Lettera sostegno ilVasaio

La rete “Ferma il riarmo” sostiene la Lettera alla comunità dell’arcivescovo Tisi e lancia un appello per un Trentino laboratorio di pace disarmata e contro il riarmo europeo

bookmark

La rete trentina “Ferma il riarmo” esprime profonda condivisione e commozione per la Lettera alla comunità “Il Vasaio”, scritta dall’arcivescovo di Trento Lauro Tisi in occasione della festa di San Vigilio e presentate nelle due serate promosse da realtà parrocchiali e dall’Arcidiocesi di Trento per parlare di pace il 20 luglio in Val di Fassa e il 21 luglio in Val Rendena.
L’appello del presule a fare del Trentino un “laboratorio di pace” e a “disarmare le parole” trova pieno riscontro nell’impegno quotidiano della rete, che raccoglie il suo invito profetico per tradurlo in azione politica e sociale concreta.
Nella lettera, l’Arcivescovo denuncia con coraggio la follia della corsa agli armamenti globali, che nel 2025 toccherà i 2.887 miliardi di dollari, e ricorda che la violenza non genera riconciliazione, ma autodistruzione.
Tuttavia, la rete “Ferma il riarmo” ritiene necessario aggiungere una dimensione strutturale alla riflessione: la minaccia più grave alla vita oggi non proviene solo dai campi di battaglia lontani, ma dalle scelte economiche e politiche adottate in Europa e in Italia.
Secondo la rete, il piano dell’Unione Europea di destinare ulteriori 800 miliardi di euro al riarmo rappresenta un atto di violenza economica contro i più vulnerabili.
Queste risorse, sottratte a sanità, istruzione, politiche ambientali e lavoro, significherebbero più debito, austerità e confini fortificati. “È l’esatto opposto della sicurezza reale, sociale ed ecologica di cui abbiamo bisogno”, dichiara Donato Scrinzi, portavoce della rete.

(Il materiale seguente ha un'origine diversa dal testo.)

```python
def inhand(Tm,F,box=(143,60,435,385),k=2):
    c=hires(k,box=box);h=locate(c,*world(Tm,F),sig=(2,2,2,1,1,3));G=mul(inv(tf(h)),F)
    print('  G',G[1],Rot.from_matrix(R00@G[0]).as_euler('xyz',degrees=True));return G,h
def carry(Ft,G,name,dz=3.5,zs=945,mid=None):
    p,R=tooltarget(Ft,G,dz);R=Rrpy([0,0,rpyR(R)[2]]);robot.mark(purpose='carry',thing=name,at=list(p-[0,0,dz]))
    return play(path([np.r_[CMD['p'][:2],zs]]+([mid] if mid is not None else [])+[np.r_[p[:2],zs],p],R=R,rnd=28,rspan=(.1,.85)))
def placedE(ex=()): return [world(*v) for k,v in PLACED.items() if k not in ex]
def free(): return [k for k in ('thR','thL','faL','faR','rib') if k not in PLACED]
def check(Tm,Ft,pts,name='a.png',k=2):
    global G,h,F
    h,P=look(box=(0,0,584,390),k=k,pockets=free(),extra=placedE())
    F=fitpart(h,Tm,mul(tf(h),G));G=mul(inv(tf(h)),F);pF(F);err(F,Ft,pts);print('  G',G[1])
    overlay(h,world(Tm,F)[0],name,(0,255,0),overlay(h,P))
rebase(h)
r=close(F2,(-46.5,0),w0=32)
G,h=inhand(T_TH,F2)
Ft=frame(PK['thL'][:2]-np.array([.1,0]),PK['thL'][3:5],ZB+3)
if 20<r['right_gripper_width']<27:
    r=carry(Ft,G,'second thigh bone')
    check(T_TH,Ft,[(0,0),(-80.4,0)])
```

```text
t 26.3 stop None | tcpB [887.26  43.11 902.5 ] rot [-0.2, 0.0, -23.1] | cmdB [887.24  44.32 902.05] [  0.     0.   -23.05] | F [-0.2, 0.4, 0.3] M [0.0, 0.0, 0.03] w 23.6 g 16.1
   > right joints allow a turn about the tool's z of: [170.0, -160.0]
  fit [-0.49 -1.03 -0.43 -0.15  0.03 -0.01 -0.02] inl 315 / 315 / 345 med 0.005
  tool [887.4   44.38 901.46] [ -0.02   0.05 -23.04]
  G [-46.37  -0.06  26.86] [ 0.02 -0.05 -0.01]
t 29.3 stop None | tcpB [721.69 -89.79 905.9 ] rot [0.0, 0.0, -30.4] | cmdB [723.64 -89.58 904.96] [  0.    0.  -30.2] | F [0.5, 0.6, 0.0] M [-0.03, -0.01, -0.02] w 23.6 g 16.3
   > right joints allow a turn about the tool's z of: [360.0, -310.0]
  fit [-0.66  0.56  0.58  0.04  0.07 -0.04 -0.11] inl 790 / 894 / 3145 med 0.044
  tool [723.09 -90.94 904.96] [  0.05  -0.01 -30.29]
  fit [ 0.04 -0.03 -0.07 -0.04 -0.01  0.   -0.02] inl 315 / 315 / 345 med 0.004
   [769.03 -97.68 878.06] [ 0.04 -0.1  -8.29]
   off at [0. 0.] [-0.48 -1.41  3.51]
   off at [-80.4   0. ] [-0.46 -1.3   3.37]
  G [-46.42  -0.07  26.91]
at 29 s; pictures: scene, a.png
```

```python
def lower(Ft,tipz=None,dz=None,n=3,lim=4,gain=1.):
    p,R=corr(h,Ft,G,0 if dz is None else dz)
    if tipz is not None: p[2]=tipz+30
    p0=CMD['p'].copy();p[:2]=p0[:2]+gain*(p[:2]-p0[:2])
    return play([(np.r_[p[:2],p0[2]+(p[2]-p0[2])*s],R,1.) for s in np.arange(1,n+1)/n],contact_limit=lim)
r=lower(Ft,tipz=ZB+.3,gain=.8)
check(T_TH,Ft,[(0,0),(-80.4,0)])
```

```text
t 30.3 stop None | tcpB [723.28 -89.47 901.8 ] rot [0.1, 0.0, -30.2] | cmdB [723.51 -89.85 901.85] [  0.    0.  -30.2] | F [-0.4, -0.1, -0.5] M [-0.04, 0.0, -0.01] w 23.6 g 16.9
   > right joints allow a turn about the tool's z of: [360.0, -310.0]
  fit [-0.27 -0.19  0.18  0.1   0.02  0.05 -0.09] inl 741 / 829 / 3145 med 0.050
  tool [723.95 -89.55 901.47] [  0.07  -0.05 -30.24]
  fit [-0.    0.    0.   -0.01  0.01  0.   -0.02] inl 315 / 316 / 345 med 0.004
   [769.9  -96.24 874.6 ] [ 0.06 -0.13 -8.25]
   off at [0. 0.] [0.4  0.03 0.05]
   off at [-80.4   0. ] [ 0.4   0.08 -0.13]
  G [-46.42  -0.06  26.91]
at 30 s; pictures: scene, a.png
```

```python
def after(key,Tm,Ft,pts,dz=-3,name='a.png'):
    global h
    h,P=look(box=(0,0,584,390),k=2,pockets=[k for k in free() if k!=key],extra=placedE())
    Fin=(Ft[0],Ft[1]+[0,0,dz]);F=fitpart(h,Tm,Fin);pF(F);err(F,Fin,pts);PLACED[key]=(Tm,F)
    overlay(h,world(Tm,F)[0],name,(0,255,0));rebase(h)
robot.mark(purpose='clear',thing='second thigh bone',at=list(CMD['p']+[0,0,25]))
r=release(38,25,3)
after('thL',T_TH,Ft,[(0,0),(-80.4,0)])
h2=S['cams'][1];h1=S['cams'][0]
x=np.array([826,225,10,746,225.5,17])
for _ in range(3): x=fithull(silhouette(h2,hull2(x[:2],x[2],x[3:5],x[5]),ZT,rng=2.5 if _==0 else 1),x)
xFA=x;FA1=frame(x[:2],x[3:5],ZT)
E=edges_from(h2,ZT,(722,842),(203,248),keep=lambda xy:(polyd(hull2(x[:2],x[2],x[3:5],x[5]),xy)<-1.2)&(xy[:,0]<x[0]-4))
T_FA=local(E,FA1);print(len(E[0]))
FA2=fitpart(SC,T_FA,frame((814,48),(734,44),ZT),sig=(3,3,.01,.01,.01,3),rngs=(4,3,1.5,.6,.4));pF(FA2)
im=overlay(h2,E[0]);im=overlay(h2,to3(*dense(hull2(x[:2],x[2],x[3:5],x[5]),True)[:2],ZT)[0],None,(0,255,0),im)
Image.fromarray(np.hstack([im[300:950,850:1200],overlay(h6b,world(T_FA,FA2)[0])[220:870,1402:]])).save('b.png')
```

Le iniziative della rete “Ferma il riarmo”

La rete “Ferma il riarmo” annuncia quindi la volontà di preparare per l’autunno un’iniziativa plurale di opposizione al riarmo, coinvolgendo parrocchie, associazioni e cittadini per aderire alle campagne e petizioni nazionali ed europee.
L’obiettivo è costruire un fronte largo che dica “no” alla trasformazione dell’Europa in una potenza militare.

Un’altra difesa è possibile: la campagna per la difesa civile nonviolenta

In questa direzione, la rete trentina sostiene con forza la campagna “Un’altra difesa è possibile”, che promuove una Legge di Iniziativa Popolare per istituire la Difesa civile non armata e nonviolenta. Volti noti del mondo dello spettacolo, dell’informazione e della scienza – tra cui i giornalisti Gad Lerner, Marco Damilano e Giulia Innocenzi, i docenti Donatella Di Cesare e Carlo Rovelli, gli attori Alessandro Bergonzoni e Ascanio Celestini – hanno già deciso di sostenere la proposta.
La campagna, promossa da Rete italiana pace e disarmo, la Conferenza nazionale degli Enti di Servizio civile e Sbilanciamoci!, sta raccogliendo le 50.000 firme necessarie per portare la proposta in Parlamento. “Ogni firma, ogni voce che si aggiunge, avvicina l’obiettivo di un’Italia che prepari la Pace anziché la guerra”, affermano i promotori.
La rete “Ferma il riarmo” invita i Comuni, gli enti locali e i cittadini trentini a sostenere questa battaglia di civiltà, perché la vera sicurezza si costruisce garantendo dignità, lavoro e diritti a tutti, non aumentando gli arsenali.
Firmatari del comunicato: Rete trentina “Ferma il riarmo” (Donato Scrinzi, Alessia Ansaloni, Maricarmen Hernández, Rosanna Boschetti), Movimento Nonviolento (Massimiliano Pilati), Centro Pace ecologia e diritti (Andrea Trentini), ANPI sezione “Angelo Bettini” Rovereto-Vallagarina (Mara Rossi), Associazione 46° Parallelo Ets (Beatrice Taddei Saltini e Raffaele Crocco), ANPI di Trento (Sergio Job).